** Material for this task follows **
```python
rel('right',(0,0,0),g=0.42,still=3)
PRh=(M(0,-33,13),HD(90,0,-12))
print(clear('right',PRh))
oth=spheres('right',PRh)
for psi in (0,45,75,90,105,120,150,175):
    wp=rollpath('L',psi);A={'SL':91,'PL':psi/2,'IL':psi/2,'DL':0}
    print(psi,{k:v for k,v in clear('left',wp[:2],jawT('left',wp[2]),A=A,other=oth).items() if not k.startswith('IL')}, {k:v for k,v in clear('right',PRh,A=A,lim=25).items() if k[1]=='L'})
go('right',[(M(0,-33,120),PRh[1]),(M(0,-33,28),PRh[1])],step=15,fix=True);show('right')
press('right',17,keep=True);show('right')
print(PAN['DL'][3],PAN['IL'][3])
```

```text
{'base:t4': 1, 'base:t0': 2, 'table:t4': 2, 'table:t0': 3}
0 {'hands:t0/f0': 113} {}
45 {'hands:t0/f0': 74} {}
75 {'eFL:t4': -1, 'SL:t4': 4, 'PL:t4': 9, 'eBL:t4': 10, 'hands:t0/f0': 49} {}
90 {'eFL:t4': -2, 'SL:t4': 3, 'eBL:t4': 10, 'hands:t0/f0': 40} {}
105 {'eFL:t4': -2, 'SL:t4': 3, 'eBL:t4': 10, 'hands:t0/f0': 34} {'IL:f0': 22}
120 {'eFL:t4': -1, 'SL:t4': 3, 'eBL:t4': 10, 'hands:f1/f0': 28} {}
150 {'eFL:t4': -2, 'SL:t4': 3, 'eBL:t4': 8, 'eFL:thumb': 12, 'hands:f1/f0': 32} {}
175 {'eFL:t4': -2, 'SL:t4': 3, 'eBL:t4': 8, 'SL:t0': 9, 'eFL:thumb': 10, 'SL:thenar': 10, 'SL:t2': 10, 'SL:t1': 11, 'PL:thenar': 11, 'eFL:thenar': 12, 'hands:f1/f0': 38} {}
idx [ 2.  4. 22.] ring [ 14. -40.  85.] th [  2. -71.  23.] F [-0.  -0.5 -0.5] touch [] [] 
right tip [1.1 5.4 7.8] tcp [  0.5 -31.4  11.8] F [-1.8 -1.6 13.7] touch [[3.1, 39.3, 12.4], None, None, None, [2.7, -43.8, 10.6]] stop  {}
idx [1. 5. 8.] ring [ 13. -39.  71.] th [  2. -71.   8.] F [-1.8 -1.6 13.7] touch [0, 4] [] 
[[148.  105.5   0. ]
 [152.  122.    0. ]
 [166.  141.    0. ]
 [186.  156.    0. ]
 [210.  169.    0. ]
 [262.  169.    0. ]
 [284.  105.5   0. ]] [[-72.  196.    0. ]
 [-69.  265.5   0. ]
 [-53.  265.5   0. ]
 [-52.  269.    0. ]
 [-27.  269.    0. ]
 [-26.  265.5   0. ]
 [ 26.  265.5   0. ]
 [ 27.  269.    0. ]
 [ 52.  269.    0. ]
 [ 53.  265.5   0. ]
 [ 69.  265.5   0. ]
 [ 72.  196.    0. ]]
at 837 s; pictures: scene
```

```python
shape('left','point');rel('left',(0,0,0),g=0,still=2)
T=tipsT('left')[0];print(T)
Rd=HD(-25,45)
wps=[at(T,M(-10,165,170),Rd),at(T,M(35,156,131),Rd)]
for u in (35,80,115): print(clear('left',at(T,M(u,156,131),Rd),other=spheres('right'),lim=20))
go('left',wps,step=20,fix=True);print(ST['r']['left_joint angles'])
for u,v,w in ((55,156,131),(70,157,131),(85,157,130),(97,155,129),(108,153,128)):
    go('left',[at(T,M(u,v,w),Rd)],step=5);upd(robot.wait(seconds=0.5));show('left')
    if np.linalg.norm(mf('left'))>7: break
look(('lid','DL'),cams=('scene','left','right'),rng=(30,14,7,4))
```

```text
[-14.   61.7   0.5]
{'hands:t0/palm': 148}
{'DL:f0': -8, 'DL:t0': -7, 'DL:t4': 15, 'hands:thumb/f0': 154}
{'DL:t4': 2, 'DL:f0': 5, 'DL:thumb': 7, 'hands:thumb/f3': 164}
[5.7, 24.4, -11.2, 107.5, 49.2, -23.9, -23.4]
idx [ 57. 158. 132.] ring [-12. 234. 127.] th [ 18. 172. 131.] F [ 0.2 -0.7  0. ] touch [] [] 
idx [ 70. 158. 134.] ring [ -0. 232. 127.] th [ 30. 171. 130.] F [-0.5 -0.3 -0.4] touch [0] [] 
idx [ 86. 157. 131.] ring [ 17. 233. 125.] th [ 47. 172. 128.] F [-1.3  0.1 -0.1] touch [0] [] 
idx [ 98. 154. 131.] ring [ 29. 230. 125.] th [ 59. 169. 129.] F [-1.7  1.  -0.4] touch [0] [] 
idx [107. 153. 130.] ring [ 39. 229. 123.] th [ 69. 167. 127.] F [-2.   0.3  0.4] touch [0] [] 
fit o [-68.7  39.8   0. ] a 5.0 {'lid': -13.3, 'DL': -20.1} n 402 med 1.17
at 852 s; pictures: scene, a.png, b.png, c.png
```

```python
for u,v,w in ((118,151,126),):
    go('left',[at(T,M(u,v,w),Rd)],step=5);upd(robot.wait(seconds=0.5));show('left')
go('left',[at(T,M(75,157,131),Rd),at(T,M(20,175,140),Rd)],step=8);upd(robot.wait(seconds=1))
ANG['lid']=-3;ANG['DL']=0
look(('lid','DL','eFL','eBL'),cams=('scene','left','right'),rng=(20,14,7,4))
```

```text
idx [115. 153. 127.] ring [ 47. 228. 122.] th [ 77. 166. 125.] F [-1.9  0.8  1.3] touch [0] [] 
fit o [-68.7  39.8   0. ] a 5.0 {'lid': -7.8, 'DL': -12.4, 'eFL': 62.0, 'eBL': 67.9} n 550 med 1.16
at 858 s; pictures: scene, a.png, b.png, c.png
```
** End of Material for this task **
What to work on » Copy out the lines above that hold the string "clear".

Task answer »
print(clear('right',PRh))
    print(psi,{k:v for k,v in clear('left',wp[:2],jawT('left',wp[2]),A=A,other=oth).items() if not k.startswith('IL')}, {k:v for k,v in clear('right',PRh,A=A,lim=25).items() if k[1]=='L'})
for u in (35,80,115): print(clear('left',at(T,M(u,156,131),Rd),other=spheres('right'),lim=20))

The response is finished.